Last week, the state’s first EAB was found on a tree in the Berkshire County town of Dalton, one year after a single EAB beetle had been detected in New York State, just beyond the Massachusetts border.
How Serious is the Threat ?
“Emerald Ash Borer is the most destructive forest insect introduced into North America in recent history,” warns the United States Forest Service in a memorandum to arborists, public tree wardens and tree industry professionals. “Our present ability to detect, contain, eradicate, or manage EAB infestations is limited. The eventual loss of the vast majority of ash trees in North America should be anticipated,” it continues.
Tree experts in Berkshire County are especially concerned with the pests’ presence in their region. Of the state’s 4.5 million ash trees, half of those are growing in Berkshire County, which would be the hardest hit area if ash destruction is inevitable.

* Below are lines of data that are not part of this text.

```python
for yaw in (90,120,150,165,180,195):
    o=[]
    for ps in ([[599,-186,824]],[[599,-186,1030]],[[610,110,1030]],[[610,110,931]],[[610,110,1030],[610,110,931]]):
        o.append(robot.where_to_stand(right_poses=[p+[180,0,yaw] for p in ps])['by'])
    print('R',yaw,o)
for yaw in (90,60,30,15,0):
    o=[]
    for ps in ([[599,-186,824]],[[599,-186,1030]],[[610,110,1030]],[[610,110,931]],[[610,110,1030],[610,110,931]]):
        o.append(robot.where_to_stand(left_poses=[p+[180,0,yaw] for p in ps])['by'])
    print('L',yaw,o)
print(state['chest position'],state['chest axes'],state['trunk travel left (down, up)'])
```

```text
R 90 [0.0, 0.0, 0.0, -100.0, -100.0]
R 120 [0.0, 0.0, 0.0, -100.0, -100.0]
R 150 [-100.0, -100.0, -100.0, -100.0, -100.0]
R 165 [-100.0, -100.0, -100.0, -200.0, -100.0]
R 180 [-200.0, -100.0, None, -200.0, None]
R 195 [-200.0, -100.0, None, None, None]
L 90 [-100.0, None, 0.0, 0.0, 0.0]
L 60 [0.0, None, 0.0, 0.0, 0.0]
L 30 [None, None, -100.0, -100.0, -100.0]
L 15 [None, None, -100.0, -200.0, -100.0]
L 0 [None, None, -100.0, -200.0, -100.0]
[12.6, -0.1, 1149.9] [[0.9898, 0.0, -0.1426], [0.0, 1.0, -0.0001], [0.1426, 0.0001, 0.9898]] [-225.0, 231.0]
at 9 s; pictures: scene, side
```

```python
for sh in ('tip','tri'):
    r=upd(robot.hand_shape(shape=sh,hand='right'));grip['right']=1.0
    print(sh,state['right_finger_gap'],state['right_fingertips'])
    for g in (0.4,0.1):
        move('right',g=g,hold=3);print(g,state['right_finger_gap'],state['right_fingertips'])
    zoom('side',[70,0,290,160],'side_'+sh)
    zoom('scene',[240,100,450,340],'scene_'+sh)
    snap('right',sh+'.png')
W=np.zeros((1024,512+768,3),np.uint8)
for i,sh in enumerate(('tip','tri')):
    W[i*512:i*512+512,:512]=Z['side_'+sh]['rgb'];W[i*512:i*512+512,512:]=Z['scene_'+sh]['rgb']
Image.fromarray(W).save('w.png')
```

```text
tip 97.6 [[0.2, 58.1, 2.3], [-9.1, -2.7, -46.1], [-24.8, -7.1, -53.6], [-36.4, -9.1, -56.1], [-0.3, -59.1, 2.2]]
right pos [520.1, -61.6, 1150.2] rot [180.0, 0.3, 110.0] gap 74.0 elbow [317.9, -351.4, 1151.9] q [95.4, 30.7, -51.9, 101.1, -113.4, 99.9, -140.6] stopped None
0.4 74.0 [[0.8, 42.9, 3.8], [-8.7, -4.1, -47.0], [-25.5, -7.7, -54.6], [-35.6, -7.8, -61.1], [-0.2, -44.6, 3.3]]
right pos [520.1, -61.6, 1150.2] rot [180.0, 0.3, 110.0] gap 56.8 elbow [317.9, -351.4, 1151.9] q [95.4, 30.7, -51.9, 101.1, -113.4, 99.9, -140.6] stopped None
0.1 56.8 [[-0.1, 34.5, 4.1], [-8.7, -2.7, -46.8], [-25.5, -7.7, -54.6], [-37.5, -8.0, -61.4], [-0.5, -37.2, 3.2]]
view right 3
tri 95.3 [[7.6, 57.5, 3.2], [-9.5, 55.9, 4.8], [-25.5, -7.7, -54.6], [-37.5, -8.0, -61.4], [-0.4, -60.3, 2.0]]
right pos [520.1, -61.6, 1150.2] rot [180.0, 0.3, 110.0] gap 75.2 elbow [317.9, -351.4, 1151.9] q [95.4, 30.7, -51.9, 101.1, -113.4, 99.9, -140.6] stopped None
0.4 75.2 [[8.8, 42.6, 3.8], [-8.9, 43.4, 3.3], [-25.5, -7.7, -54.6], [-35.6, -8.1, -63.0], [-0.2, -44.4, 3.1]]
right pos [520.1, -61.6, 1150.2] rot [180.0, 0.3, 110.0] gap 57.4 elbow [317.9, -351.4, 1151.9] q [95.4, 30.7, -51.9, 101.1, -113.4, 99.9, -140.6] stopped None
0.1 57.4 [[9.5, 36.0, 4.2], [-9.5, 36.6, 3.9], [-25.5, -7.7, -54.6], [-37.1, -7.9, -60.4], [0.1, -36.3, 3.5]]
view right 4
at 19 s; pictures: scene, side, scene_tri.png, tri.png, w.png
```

Here in the eastern part of the state, according to Stow Tree Warden Bruce Fletcher, while ash trees are less prevalent than in the Berkshires, in a town like Stow, they are still plentiful. “Ash trees were commonly planted as street trees in decades and centuries past, because many of our oldest and largest public shade trees today are ash. But there are also plenty of smaller younger ones on our roadsides that are likely volunteers. They can be seen on almost any old road in Stow. Unfortunately, most of the large ones have died and been taken down over the past several decades,” said Fletcher.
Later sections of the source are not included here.